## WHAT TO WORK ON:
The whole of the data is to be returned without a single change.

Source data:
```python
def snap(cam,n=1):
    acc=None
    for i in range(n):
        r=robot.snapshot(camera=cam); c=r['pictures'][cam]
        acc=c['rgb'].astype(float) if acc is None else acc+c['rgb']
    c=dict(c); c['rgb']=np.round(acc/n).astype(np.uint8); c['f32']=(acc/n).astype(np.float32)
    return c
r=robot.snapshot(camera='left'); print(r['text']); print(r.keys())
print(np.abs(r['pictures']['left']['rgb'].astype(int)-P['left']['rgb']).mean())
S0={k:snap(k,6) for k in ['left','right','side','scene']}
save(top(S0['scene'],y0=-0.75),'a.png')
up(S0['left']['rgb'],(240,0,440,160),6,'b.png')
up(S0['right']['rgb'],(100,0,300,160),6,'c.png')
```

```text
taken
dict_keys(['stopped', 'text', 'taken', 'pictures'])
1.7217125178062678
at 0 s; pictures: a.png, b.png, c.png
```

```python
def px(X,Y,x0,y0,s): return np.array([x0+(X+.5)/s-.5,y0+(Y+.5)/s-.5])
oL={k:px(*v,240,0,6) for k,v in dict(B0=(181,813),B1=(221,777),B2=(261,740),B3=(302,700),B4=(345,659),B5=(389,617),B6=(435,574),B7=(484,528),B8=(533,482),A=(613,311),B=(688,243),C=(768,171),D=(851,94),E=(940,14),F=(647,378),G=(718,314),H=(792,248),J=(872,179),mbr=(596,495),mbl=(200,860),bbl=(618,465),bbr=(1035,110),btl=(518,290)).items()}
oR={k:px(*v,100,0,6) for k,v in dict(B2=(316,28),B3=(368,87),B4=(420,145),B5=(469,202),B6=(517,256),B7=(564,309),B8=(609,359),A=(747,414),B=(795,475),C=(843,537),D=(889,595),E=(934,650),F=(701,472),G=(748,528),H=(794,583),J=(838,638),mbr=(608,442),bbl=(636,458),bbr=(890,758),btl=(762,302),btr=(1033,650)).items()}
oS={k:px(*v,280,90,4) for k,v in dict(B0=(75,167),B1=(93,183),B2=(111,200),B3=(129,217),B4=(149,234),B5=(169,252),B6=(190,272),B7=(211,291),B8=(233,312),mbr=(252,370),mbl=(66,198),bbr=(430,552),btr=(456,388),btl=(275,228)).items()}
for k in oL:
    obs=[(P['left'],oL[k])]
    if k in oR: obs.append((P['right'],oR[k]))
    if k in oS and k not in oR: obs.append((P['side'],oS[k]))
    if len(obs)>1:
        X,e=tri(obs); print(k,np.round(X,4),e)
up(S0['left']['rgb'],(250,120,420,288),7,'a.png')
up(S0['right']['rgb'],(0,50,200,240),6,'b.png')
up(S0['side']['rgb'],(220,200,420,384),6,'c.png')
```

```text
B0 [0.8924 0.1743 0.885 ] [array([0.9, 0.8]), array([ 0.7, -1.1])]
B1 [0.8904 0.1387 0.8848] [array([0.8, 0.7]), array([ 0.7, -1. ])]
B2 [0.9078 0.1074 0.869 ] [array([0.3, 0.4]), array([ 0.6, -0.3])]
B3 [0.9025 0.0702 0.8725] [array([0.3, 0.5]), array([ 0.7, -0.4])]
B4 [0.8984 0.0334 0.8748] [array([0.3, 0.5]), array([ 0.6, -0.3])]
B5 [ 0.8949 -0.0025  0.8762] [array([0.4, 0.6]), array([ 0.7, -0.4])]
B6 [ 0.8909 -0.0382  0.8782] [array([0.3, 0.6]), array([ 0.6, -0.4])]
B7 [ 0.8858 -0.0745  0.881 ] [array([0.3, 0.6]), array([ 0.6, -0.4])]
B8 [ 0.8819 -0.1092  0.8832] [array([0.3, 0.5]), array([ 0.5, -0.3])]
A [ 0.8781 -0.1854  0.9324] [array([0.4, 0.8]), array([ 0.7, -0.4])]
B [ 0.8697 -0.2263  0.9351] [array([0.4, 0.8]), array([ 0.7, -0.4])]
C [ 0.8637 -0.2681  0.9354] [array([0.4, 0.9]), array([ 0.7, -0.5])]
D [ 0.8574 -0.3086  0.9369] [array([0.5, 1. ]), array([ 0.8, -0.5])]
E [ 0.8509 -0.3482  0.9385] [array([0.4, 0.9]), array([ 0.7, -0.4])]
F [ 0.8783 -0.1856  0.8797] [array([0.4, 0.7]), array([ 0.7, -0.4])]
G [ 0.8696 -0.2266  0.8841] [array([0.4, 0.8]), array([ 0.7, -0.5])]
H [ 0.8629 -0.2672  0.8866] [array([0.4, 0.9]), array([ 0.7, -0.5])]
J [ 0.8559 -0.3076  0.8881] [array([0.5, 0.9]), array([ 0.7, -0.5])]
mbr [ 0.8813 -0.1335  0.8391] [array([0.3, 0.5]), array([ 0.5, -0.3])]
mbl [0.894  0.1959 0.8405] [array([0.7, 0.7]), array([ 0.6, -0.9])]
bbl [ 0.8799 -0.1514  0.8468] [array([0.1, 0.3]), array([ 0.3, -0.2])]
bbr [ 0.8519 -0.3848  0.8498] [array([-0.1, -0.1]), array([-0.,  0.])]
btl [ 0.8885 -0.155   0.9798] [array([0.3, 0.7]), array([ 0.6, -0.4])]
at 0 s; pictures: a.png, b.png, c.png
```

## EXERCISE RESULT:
```python
def snap(cam,n=1):
    acc=None
    for i in range(n):
        r=robot.snapshot(camera=cam); c=r['pictures'][cam]
        acc=c['rgb'].astype(float) if acc is None else acc+c['rgb']
    c=dict(c); c['rgb']=np.round(acc/n).astype(np.uint8); c['f32']=(acc/n).astype(np.float32)
    return c
r=robot.snapshot(camera='left'); print(r['text']); print(r.keys())
print(np.abs(r['pictures']['left']['rgb'].astype(int)-P['left']['rgb']).mean())
S0={k:snap(k,6) for k in ['left','right','side','scene']}
save(top(S0['scene'],y0=-0.75),'a.png')
up(S0['left']['rgb'],(240,0,440,160),6,'b.png')
up(S0['right']['rgb'],(100,0,300,160),6,'c.png')
```

```text
taken
dict_keys(['stopped', 'text', 'taken', 'pictures'])
1.7217125178062678
at 0 s; pictures: a.png, b.png, c.png
```

```python
def px(X,Y,x0,y0,s): return np.array([x0+(X+.5)/s-.5,y0+(Y+.5)/s-.5])
oL={k:px(*v,240,0,6) for k,v in dict(B0=(181,813),B1=(221,777),B2=(261,740),B3=(302,700),B4=(345,659),B5=(389,617),B6=(435,574),B7=(484,528),B8=(533,482),A=(613,311),B=(688,243),C=(768,171),D=(851,94),E=(940,14),F=(647,378),G=(718,314),H=(792,248),J=(872,179),mbr=(596,495),mbl=(200,860),bbl=(618,465),bbr=(1035,110),btl=(518,290)).items()}
oR={k:px(*v,100,0,6) for k,v in dict(B2=(316,28),B3=(368,87),B4=(420,145),B5=(469,202),B6=(517,256),B7=(564,309),B8=(609,359),A=(747,414),B=(795,475),C=(843,537),D=(889,595),E=(934,650),F=(701,472),G=(748,528),H=(794,583),J=(838,638),mbr=(608,442),bbl=(636,458),bbr=(890,758),btl=(762,302),btr=(1033,650)).items()}
oS={k:px(*v,280,90,4) for k,v in dict(B0=(75,167),B1=(93,183),B2=(111,200),B3=(129,217),B4=(149,234),B5=(169,252),B6=(190,272),B7=(211,291),B8=(233,312),mbr=(252,370),mbl=(66,198),bbr=(430,552),btr=(456,388),btl=(275,228)).items()}
for k in oL:
    obs=[(P['left'],oL[k])]
    if k in oR: obs.append((P['right'],oR[k]))
    if k in oS and k not in oR: obs.append((P['side'],oS[k]))
    if len(obs)>1:
        X,e=tri(obs); print(k,np.round(X,4),e)
up(S0['left']['rgb'],(250,120,420,288),7,'a.png')
up(S0['right']['rgb'],(0,50,200,240),6,'b.png')
up(S0['side']['rgb'],(220,200,420,384),6,'c.png')
```

```text
B0 [0.8924 0.1743 0.885 ] [array([0.9, 0.8]), array([ 0.7, -1.1])]
B1 [0.8904 0.1387 0.8848] [array([0.8, 0.7]), array([ 0.7, -1. ])]
B2 [0.9078 0.1074 0.869 ] [array([0.3, 0.4]), array([ 0.6, -0.3])]
B3 [0.9025 0.0702 0.8725] [array([0.3, 0.5]), array([ 0.7, -0.4])]
B4 [0.8984 0.0334 0.8748] [array([0.3, 0.5]), array([ 0.6, -0.3])]
B5 [ 0.8949 -0.0025  0.8762] [array([0.4, 0.6]), array([ 0.7, -0.4])]
B6 [ 0.8909 -0.0382  0.8782] [array([0.3, 0.6]), array([ 0.6, -0.4])]
B7 [ 0.8858 -0.0745  0.881 ] [array([0.3, 0.6]), array([ 0.6, -0.4])]
B8 [ 0.8819 -0.1092  0.8832] [array([0.3, 0.5]), array([ 0.5, -0.3])]
A [ 0.8781 -0.1854  0.9324] [array([0.4, 0.8]), array([ 0.7, -0.4])]
B [ 0.8697 -0.2263  0.9351] [array([0.4, 0.8]), array([ 0.7, -0.4])]
C [ 0.8637 -0.2681  0.9354] [array([0.4, 0.9]), array([ 0.7, -0.5])]
D [ 0.8574 -0.3086  0.9369] [array([0.5, 1. ]), array([ 0.8, -0.5])]
E [ 0.8509 -0.3482  0.9385] [array([0.4, 0.9]), array([ 0.7, -0.4])]
F [ 0.8783 -0.1856  0.8797] [array([0.4, 0.7]), array([ 0.7, -0.4])]
G [ 0.8696 -0.2266  0.8841] [array([0.4, 0.8]), array([ 0.7, -0.5])]
H [ 0.8629 -0.2672  0.8866] [array([0.4, 0.9]), array([ 0.7, -0.5])]
J [ 0.8559 -0.3076  0.8881] [array([0.5, 0.9]), array([ 0.7, -0.5])]
mbr [ 0.8813 -0.1335  0.8391] [array([0.3, 0.5]), array([ 0.5, -0.3])]
mbl [0.894  0.1959 0.8405] [array([0.7, 0.7]), array([ 0.6, -0.9])]
bbl [ 0.8799 -0.1514  0.8468] [array([0.1, 0.3]), array([ 0.3, -0.2])]
bbr [ 0.8519 -0.3848  0.8498] [array([-0.1, -0.1]), array([-0.,  0.])]
btl [ 0.8885 -0.155   0.9798] [array([0.3, 0.7]), array([ 0.6, -0.4])]
at 0 s; pictures: a.png, b.png, c.png
```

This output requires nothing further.